Даже не касаясь еще специально философских разногласий по поводу «всеобщего», можно заметить, что сам термин «общее» (тем более «всеобщее») в живом языке применяется весьма неоднозначно и имеет в качестве своих денотатов не только разные, не совпадающие друг с другом но и прямо противоположные, друг друга исключающие, предметы или значения. Толковый словарь современного русского языка таких значений насчитывает двенадцать, и на краях этого спектра значений располагаются два вряд ли совместимых. «Общим» — хотя бы только для двух, не говоря уже обо «всех», — называется и то, что принадлежит к составу каждого из них, как двуногость или смертность и Сократу, и Каю, как [320] скорость и электрону, и поезду, и не может существовать отдельно от этих индивидов, в виде очередного индивида, в виде отдельной «вещи», — и то, что существует именно вне этих двух индивидов, именно в виде отдельной вещи, в виде очередного индивида, — общий предок, общее — одно на двоих (на всех) — поле, общая автомашина или кухня, общий друг или знакомый и т. д. и т. п.
Очевидно, что одно и то же слово — один и тот же «знак» — служит в этих случаях для обозначения отнюдь не одного и того же.
Видеть ли в этом обстоятельстве одно из «несовершенств» естественного языка или же, напротив, усматривать в нем преимущество гибкости живого языка перед косностью определений языка искусственного, — оно, это обстоятельство, остается фактом, притом достаточно типичным, а потому требующим объяснения.
Если в качестве идеала «языка науки» посчитать абсолютную и безоговорочную однозначность определения (= применения) термина, то наука, претендующая на строгое определение универсально-логических категорий, с этой «двусмысленностью» термина «общее» в живом языке счеты так или иначе свести обязана — хотя бы для того, чтобы не быть неверно понятой с самого же начала разговора об «общем» и «всеобщем».
От этого факта можно, конечно, и отмахнуться, просто приняв за исходное одно из противоположных значений, а другое посчитав за незаконное, списав его на счет «ненаучности» естественного языка. Но тогда для этого «незаконного» значения придется придумывать другой термин, другой «знак», а затем уже выяснять отношение этого нового знака к термину «общее», — т. е. восстанавливать — лишь в другом вербальном оформлении — прежнюю проблему.
Допустим, что под словом «общее» мы полюбовно договорились иметь в виду лишь то абстрактно-одинаковое, то тождественное, то «инвариантное», что можно выявить в составе двух (или более) чувственно созерцаемых единичных «фактов» («внеязыковых фактов»). Допустим, далее, что мы договорились не употреблять (и не иметь в виду) того значения слова, которое оно имеет в составе выражений «общее поле», «общий предок», «общий друг (враг)» и т. д. и т. п., где это слово явно применено в качестве определения единичного предмета (индивида), существующего — я мыслимого — вне и независимо от тех индивидов, для которых он выступает как нечто «общее».

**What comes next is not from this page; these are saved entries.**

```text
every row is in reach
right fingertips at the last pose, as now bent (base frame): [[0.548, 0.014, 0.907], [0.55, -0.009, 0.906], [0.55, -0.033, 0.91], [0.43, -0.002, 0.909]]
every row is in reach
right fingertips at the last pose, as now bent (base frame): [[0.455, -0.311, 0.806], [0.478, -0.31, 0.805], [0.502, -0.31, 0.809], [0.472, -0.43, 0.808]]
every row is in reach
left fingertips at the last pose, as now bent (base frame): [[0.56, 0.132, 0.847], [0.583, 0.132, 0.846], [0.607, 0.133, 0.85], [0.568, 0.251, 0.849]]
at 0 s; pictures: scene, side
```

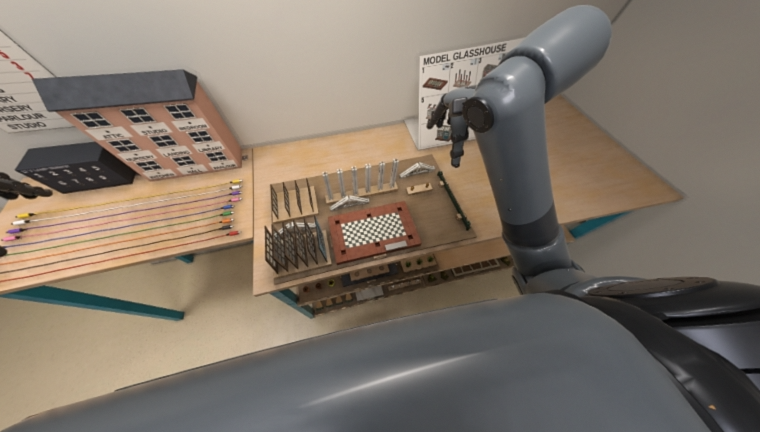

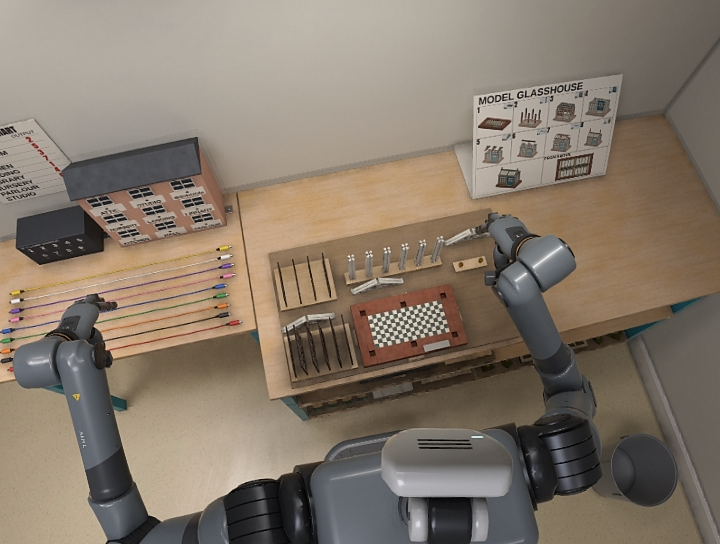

Допустим, далее, что мы исключили из «научного языка» и все выражения типа «Жучка есть собака», «логика есть наука», где общее (в узаконенном нами смысле) также выступает в качестве непосредственного определения единичной (особенной) вещи, предмета, данного в созерцании (в «переживании», в представлении и т. д. — лишь бы не в языке), и будем впредь употреблять те громоздкие словесные конструкции, которые для подобных случаев изобрела «логика отношений». Тогда как будто все трудности, связанные с вопросом об отношении «общего» к «единичному», из нашего языка исчезнут, выражены в этом языке не будут. Но и только. Все они сохранятся и вновь предстанут в ином одеянии, как трудности, связанные с отношением «языка вообще» — к «внеязыковым» фактам, не сделавшись от этого более легкими и разрешимыми… А потом снова выразятся и в «языке», старающемся выразить «внеязыковые факты».
Не будем подробно анализировать те бесконечные и бесплодные попытки разрешить логическую проблему определения «общего» на пути подмены этой проблемы вопросом о технике выражения в «языке» «внеязыковых фактов» — о технике, которая якобы способна избавить интеллект от всех трудностей, связанных с отношением «общего» к [321] «единичному», к «индивидуальному», от «двусмысленностей» и «неоднозначностей» естественного языка. Взаимные пререкания и опровержения, к которым сводится вся долгая и довольно бесславная история неопозитивизма — этой запоздалой попытки реставрировать номинализм со всей его метафизикой (с толкованием предмета мышления как бескрайнего моря «атомарных фактов»), отрицающей (а на каком основании — неизвестно) объективную реальность общего и всеобщего, — достаточно наглядно доказали, что выхода на этом пути искать нечего.